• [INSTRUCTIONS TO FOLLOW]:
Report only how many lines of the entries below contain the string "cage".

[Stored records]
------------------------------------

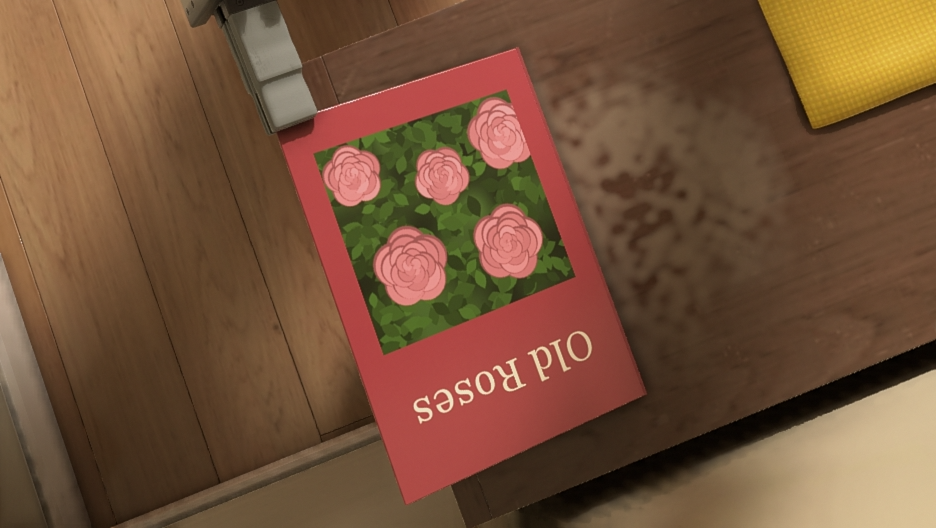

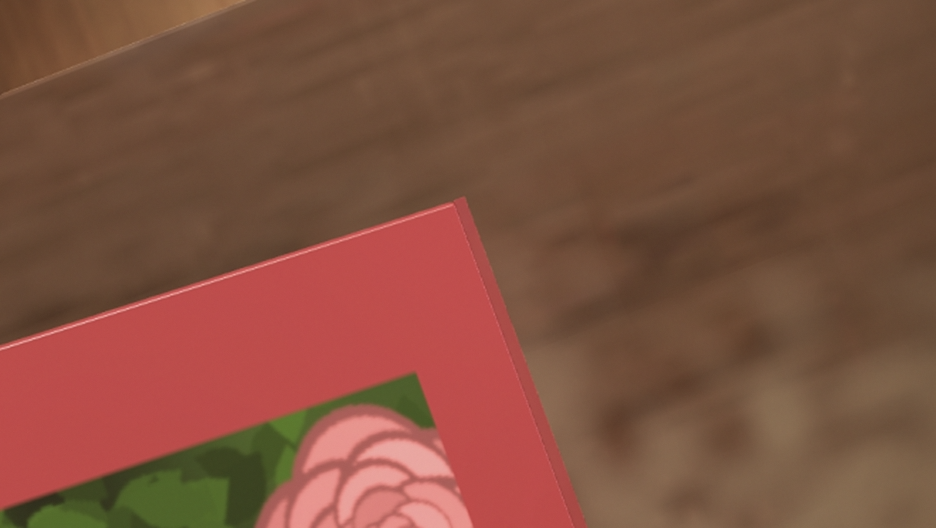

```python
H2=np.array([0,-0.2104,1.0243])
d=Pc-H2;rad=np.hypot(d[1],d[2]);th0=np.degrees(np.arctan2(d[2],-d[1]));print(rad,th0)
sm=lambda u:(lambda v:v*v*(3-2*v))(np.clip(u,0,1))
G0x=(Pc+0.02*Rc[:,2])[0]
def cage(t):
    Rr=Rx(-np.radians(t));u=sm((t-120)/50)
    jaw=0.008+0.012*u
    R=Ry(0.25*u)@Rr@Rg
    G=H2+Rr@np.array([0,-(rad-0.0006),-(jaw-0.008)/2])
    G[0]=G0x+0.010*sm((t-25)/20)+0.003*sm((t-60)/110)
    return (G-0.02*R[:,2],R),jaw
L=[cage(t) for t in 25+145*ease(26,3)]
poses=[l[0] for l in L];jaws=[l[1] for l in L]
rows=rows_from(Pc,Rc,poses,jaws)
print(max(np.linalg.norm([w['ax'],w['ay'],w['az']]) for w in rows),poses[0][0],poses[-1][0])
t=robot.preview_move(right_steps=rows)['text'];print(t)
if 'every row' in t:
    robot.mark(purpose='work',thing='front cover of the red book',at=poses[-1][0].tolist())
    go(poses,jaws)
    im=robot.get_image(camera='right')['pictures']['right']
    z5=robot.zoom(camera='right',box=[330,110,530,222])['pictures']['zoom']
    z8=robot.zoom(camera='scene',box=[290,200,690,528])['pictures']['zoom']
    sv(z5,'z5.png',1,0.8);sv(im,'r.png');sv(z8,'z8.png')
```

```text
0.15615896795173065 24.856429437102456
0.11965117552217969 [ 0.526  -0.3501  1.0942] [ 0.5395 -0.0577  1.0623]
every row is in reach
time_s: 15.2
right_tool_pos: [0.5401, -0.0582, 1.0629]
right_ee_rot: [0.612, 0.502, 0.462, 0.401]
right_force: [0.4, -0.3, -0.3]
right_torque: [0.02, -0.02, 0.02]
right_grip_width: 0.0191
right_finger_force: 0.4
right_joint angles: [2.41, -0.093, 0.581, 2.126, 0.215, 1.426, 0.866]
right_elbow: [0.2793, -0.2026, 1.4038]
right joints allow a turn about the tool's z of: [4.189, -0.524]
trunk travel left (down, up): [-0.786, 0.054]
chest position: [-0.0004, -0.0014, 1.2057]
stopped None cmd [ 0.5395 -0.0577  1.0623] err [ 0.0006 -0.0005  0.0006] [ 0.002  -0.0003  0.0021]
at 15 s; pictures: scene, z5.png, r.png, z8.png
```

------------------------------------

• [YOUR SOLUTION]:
2